Os ministros que compõem a turma entenderam, por maioria, que o não pagamento da multa impede a progressão ao regime semiaberto. Em março de 2020, a sanção pecuniária somava cerca de R$ 1,6 milhão.

A decisão foi tomada em julgamento de agravo na Ação Penal 1.030. A defesa do ex-deputado recorreu de despacho do relator da ação penal, ministro Edson Fachin, que, em março, o intimou a efetuar o recolhimento da multa — que somava na época cerca de R$ 1,6 milhão — para que obtivesse a progressão do regime penal. A defesa de Geddel alegou que não existe norma legal que condicione o pagamento da multa à progressão de regime. Sustentou também que, antes que haja o trânsito em julgado da decisão condenatória, essa exigência violaria o princípio da presunção de inocência e configuraria antecipação do cumprimento da pena.

Mas Fachin — relator do recurso — observou que, mesmo que a condenação ainda não tenha transitado em julgado, a prisão preventiva de Geddel foi mantida após o julgamento do mérito da ação penal. O ministro ressaltou que, para se obter a progressão de regime, é necessário preencher os requisitos, dentre eles o recolhimento do valor da multa, salvo se o preso comprovar que não tem como honrar o pagamento, mesmo parceladamente, da sanção pecuniária.

Quanto ao argumento de falta de norma legal para fundamentar a exigência do recolhimento da multa, o ministro destacou os artigos 112 e 118, parágrafo 1º da, da Lei de Execuções Penais (Lei 7.210/1984), que definem a progressão e a regressão de regime prisional, além do artigo 36, parágrafo 2º, do Código Penal — normas que determinam a regressão, e não a progressão, do regime se o preso não pagar a multa aplicada.
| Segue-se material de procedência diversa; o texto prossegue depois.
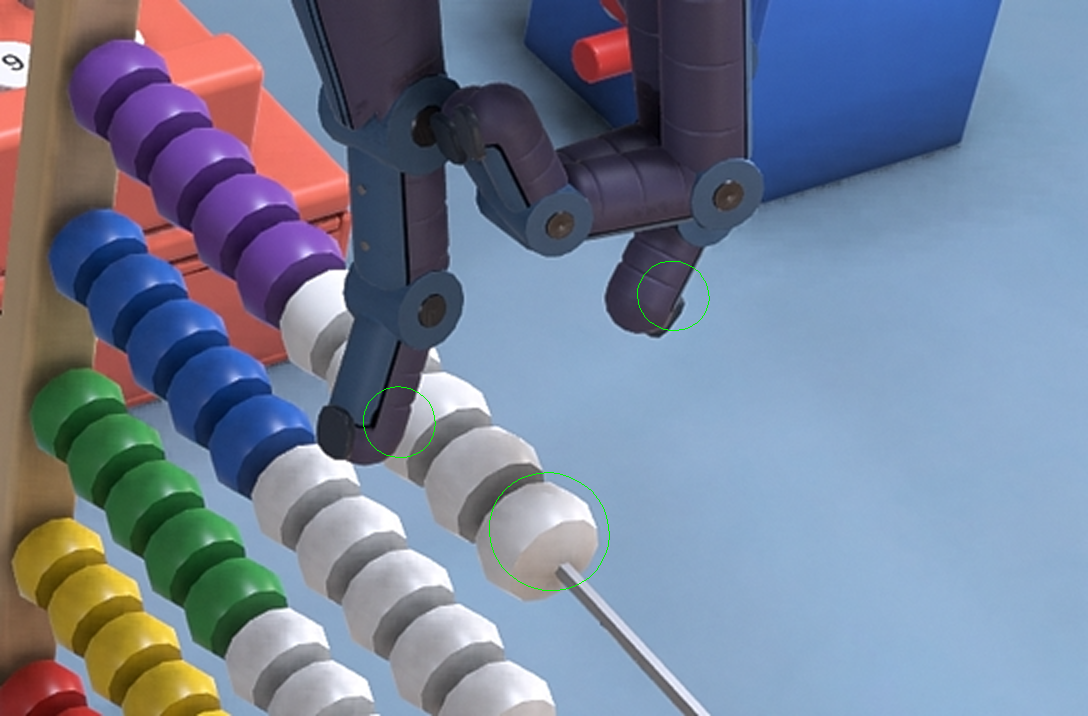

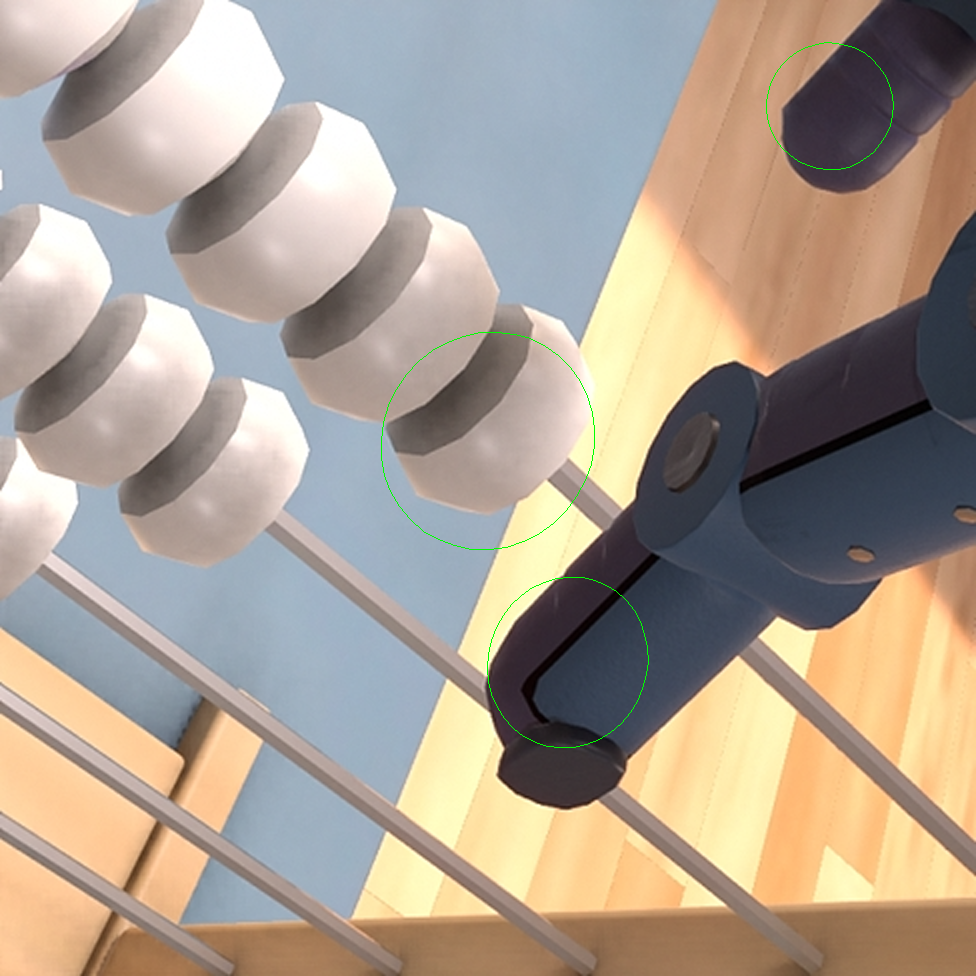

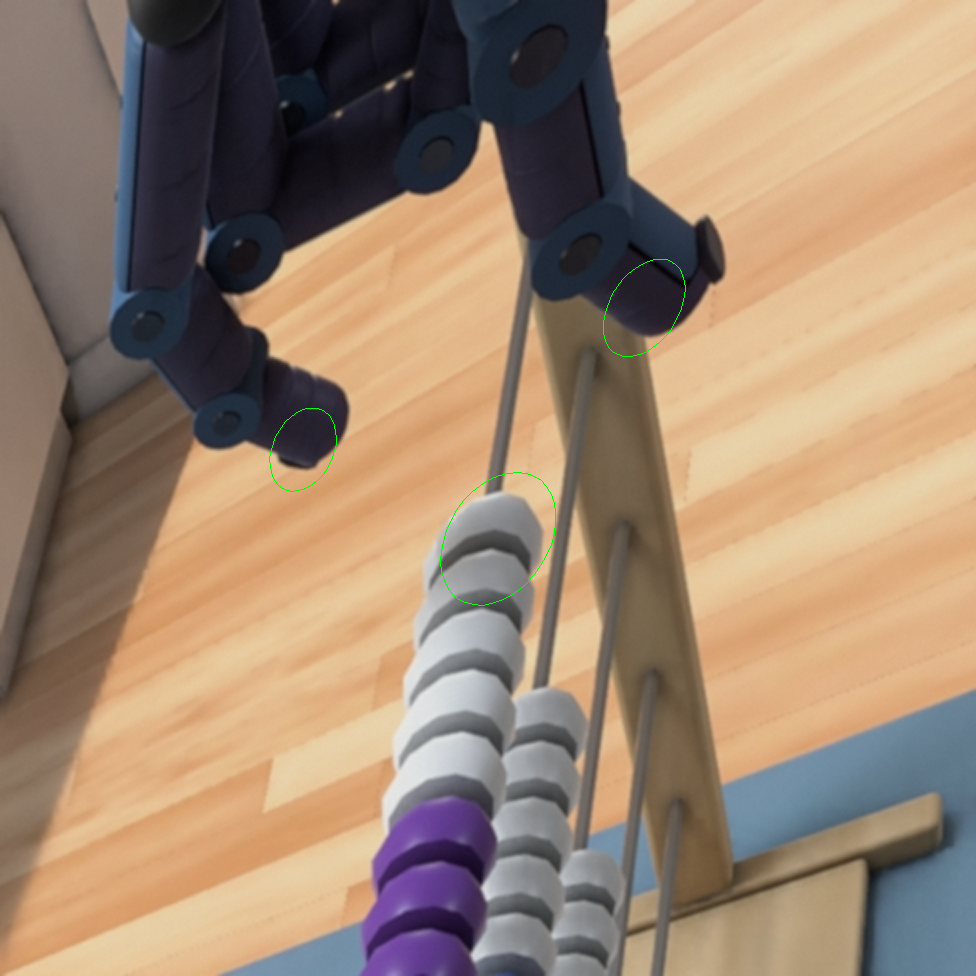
De acordo com o relator, quando intimado a fazer o recolhimento da multa, em março, Geddel não providenciou o recolhimento da quantia atualizada nem apresentou justificativas sobre eventual impossibilidade de fazê-lo, o que impede o deferimento da progressão. Esse entendimento foi acompanhado pelos ministros Gilmar Mendes, Cármen Lúcia e Celso de Mello. Ficou vencido o ministro Ricardo Lewandowski.

Caso em outra instância

Em caso parecido ao de Geddel, a uma presa havia sido negada a progressão de regime, também com fundamento no artigo 118, parágrafo 1º, da LEP. Diz o dispositivo:

Art. 118. A execução da pena privativa de liberdade ficará sujeita à forma regressiva, com a transferência para qualquer dos regimes mais rigorosos, quando o condenado:

I – praticar fato definido como crime doloso ou falta grave;

II – sofrer condenação, por crime anterior, cuja pena, somada ao restante da pena em execução, torne incabível o regime (artigo 111).

  • 1° O condenado será transferido do regime aberto se, além das hipóteses referidas nos incisos anteriores, frustrar os fins da execução ou não pagar, podendo, a multa cumulativamente imposta”.

Mas tais normas dizem respeito à regressão de regime, e não à progressão. O dispositivo regressivo só pode ser aplicado quando o condenado já está em regime aberto e comete crime doloso, falta grave, é condenado por crime anterior ou não paga a multa — na hipótese de ter condições para tanto.

Assim, após a publicação da reportagem da ConJur, o juiz que havia negado o pedido corrigiu a decisão, deferindo a progressão da mulher ao regime aberto.